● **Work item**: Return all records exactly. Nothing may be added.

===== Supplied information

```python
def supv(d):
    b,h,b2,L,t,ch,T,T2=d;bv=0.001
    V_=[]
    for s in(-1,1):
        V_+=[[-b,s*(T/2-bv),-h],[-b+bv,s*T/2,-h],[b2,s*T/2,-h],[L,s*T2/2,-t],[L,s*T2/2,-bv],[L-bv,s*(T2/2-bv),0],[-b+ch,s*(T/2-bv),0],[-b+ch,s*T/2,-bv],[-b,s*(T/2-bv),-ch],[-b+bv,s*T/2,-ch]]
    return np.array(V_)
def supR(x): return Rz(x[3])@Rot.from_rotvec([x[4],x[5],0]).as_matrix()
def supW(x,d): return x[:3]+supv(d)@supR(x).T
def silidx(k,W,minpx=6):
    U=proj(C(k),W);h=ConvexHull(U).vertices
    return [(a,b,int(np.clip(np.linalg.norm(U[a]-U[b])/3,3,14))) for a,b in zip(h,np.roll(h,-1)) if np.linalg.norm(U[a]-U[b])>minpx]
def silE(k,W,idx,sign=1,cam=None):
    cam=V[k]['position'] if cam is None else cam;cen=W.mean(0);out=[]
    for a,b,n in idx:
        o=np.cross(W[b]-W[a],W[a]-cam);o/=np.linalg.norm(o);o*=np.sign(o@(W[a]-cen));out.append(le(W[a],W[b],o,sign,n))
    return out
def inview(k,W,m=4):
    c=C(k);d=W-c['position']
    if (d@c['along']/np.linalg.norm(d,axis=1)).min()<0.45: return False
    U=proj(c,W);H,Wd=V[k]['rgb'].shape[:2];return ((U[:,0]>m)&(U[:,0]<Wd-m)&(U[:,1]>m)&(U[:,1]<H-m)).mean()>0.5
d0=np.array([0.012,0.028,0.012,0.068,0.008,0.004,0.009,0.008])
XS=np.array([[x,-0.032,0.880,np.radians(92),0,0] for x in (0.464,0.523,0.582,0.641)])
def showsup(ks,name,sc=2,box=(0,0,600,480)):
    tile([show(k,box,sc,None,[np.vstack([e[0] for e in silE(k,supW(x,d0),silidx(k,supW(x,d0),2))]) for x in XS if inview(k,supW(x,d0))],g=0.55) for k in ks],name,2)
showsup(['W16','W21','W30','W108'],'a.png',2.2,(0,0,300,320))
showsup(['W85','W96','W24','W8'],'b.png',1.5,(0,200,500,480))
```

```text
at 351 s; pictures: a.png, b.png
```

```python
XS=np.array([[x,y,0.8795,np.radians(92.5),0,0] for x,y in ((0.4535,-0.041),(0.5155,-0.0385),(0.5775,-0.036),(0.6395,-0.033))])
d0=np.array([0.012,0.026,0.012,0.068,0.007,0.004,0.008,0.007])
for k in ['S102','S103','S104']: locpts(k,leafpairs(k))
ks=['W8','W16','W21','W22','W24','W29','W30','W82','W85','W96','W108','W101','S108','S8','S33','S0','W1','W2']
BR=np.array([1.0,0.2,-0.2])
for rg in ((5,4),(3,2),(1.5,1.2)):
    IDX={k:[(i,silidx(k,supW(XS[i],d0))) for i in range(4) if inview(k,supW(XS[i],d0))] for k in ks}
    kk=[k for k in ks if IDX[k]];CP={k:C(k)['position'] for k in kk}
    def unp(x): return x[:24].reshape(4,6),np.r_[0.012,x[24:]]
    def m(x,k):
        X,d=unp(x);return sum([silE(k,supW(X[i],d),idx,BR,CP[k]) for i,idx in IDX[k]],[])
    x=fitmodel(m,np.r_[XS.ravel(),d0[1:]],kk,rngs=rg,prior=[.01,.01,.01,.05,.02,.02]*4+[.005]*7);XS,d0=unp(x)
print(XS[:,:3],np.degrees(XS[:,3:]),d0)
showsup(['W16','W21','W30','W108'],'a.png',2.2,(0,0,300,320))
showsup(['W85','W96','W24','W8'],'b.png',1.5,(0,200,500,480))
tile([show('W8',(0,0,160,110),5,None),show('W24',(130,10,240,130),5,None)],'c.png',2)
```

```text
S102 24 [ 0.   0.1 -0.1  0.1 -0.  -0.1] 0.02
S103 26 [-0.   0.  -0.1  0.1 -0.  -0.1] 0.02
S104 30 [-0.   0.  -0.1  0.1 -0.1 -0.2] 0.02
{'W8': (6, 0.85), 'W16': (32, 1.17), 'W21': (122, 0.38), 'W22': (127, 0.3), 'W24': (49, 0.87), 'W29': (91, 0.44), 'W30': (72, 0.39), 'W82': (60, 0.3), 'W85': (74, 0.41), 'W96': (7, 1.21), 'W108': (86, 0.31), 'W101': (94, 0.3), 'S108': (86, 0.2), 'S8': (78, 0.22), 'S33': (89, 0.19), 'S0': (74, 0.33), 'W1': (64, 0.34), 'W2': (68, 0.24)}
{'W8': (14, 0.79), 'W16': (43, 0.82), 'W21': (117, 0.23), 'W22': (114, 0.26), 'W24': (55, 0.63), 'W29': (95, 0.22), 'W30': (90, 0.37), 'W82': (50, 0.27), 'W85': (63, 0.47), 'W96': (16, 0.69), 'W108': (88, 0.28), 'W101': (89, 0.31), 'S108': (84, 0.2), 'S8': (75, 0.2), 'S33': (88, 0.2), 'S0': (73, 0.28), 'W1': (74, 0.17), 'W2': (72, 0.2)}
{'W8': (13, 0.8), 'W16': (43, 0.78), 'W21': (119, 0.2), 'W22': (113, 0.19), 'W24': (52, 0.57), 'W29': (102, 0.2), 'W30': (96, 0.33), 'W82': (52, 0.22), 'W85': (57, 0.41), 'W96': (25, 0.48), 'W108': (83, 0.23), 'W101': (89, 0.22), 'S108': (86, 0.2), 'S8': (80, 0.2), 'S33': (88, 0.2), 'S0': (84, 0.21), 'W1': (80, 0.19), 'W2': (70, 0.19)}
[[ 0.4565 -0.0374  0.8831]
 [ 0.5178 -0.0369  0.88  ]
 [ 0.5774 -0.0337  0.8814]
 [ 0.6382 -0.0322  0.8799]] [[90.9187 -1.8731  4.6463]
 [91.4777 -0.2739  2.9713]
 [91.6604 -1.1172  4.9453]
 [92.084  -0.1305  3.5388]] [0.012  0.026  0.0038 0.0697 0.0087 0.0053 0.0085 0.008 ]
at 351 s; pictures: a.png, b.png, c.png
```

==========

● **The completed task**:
```python
def supv(d):
    b,h,b2,L,t,ch,T,T2=d;bv=0.001
    V_=[]
    for s in(-1,1):
        V_+=[[-b,s*(T/2-bv),-h],[-b+bv,s*T/2,-h],[b2,s*T/2,-h],[L,s*T2/2,-t],[L,s*T2/2,-bv],[L-bv,s*(T2/2-bv),0],[-b+ch,s*(T/2-bv),0],[-b+ch,s*T/2,-bv],[-b,s*(T/2-bv),-ch],[-b+bv,s*T/2,-ch]]
    return np.array(V_)
def supR(x): return Rz(x[3])@Rot.from_rotvec([x[4],x[5],0]).as_matrix()
def supW(x,d): return x[:3]+supv(d)@supR(x).T
def silidx(k,W,minpx=6):
    U=proj(C(k),W);h=ConvexHull(U).vertices
    return [(a,b,int(np.clip(np.linalg.norm(U[a]-U[b])/3,3,14))) for a,b in zip(h,np.roll(h,-1)) if np.linalg.norm(U[a]-U[b])>minpx]
def silE(k,W,idx,sign=1,cam=None):
    cam=V[k]['position'] if cam is None else cam;cen=W.mean(0);out=[]
    for a,b,n in idx:
        o=np.cross(W[b]-W[a],W[a]-cam);o/=np.linalg.norm(o);o*=np.sign(o@(W[a]-cen));out.append(le(W[a],W[b],o,sign,n))
    return out
def inview(k,W,m=4):
    c=C(k);d=W-c['position']
    if (d@c['along']/np.linalg.norm(d,axis=1)).min()<0.45: return False
    U=proj(c,W);H,Wd=V[k]['rgb'].shape[:2];return ((U[:,0]>m)&(U[:,0]<Wd-m)&(U[:,1]>m)&(U[:,1]<H-m)).mean()>0.5
d0=np.array([0.012,0.028,0.012,0.068,0.008,0.004,0.009,0.008])
XS=np.array([[x,-0.032,0.880,np.radians(92),0,0] for x in (0.464,0.523,0.582,0.641)])
def showsup(ks,name,sc=2,box=(0,0,600,480)):
    tile([show(k,box,sc,None,[np.vstack([e[0] for e in silE(k,supW(x,d0),silidx(k,supW(x,d0),2))]) for x in XS if inview(k,supW(x,d0))],g=0.55) for k in ks],name,2)
showsup(['W16','W21','W30','W108'],'a.png',2.2,(0,0,300,320))
showsup(['W85','W96','W24','W8'],'b.png',1.5,(0,200,500,480))
```

```text
at 351 s; pictures: a.png, b.png
```

```python
XS=np.array([[x,y,0.8795,np.radians(92.5),0,0] for x,y in ((0.4535,-0.041),(0.5155,-0.0385),(0.5775,-0.036),(0.6395,-0.033))])
d0=np.array([0.012,0.026,0.012,0.068,0.007,0.004,0.008,0.007])
for k in ['S102','S103','S104']: locpts(k,leafpairs(k))
ks=['W8','W16','W21','W22','W24','W29','W30','W82','W85','W96','W108','W101','S108','S8','S33','S0','W1','W2']
BR=np.array([1.0,0.2,-0.2])
for rg in ((5,4),(3,2),(1.5,1.2)):
    IDX={k:[(i,silidx(k,supW(XS[i],d0))) for i in range(4) if inview(k,supW(XS[i],d0))] for k in ks}
    kk=[k for k in ks if IDX[k]];CP={k:C(k)['position'] for k in kk}
    def unp(x): return x[:24].reshape(4,6),np.r_[0.012,x[24:]]
    def m(x,k):
        X,d=unp(x);return sum([silE(k,supW(X[i],d),idx,BR,CP[k]) for i,idx in IDX[k]],[])
    x=fitmodel(m,np.r_[XS.ravel(),d0[1:]],kk,rngs=rg,prior=[.01,.01,.01,.05,.02,.02]*4+[.005]*7);XS,d0=unp(x)
print(XS[:,:3],np.degrees(XS[:,3:]),d0)
showsup(['W16','W21','W30','W108'],'a.png',2.2,(0,0,300,320))
showsup(['W85','W96','W24','W8'],'b.png',1.5,(0,200,500,480))
tile([show('W8',(0,0,160,110),5,None),show('W24',(130,10,240,130),5,None)],'c.png',2)
```

```text
S102 24 [ 0.   0.1 -0.1  0.1 -0.  -0.1] 0.02
S103 26 [-0.   0.  -0.1  0.1 -0.  -0.1] 0.02
S104 30 [-0.   0.  -0.1  0.1 -0.1 -0.2] 0.02
{'W8': (6, 0.85), 'W16': (32, 1.17), 'W21': (122, 0.38), 'W22': (127, 0.3), 'W24': (49, 0.87), 'W29': (91, 0.44), 'W30': (72, 0.39), 'W82': (60, 0.3), 'W85': (74, 0.41), 'W96': (7, 1.21), 'W108': (86, 0.31), 'W101': (94, 0.3), 'S108': (86, 0.2), 'S8': (78, 0.22), 'S33': (89, 0.19), 'S0': (74, 0.33), 'W1': (64, 0.34), 'W2': (68, 0.24)}
{'W8': (14, 0.79), 'W16': (43, 0.82), 'W21': (117, 0.23), 'W22': (114, 0.26), 'W24': (55, 0.63), 'W29': (95, 0.22), 'W30': (90, 0.37), 'W82': (50, 0.27), 'W85': (63, 0.47), 'W96': (16, 0.69), 'W108': (88, 0.28), 'W101': (89, 0.31), 'S108': (84, 0.2), 'S8': (75, 0.2), 'S33': (88, 0.2), 'S0': (73, 0.28), 'W1': (74, 0.17), 'W2': (72, 0.2)}
{'W8': (13, 0.8), 'W16': (43, 0.78), 'W21': (119, 0.2), 'W22': (113, 0.19), 'W24': (52, 0.57), 'W29': (102, 0.2), 'W30': (96, 0.33), 'W82': (52, 0.22), 'W85': (57, 0.41), 'W96': (25, 0.48), 'W108': (83, 0.23), 'W101': (89, 0.22), 'S108': (86, 0.2), 'S8': (80, 0.2), 'S33': (88, 0.2), 'S0': (84, 0.21), 'W1': (80, 0.19), 'W2': (70, 0.19)}
[[ 0.4565 -0.0374  0.8831]
 [ 0.5178 -0.0369  0.88  ]
 [ 0.5774 -0.0337  0.8814]
 [ 0.6382 -0.0322  0.8799]] [[90.9187 -1.8731  4.6463]
 [91.4777 -0.2739  2.9713]
 [91.6604 -1.1172  4.9453]
 [92.084  -0.1305  3.5388]] [0.012  0.026  0.0038 0.0697 0.0087 0.0053 0.0085 0.008 ]
at 351 s; pictures: a.png, b.png, c.png
```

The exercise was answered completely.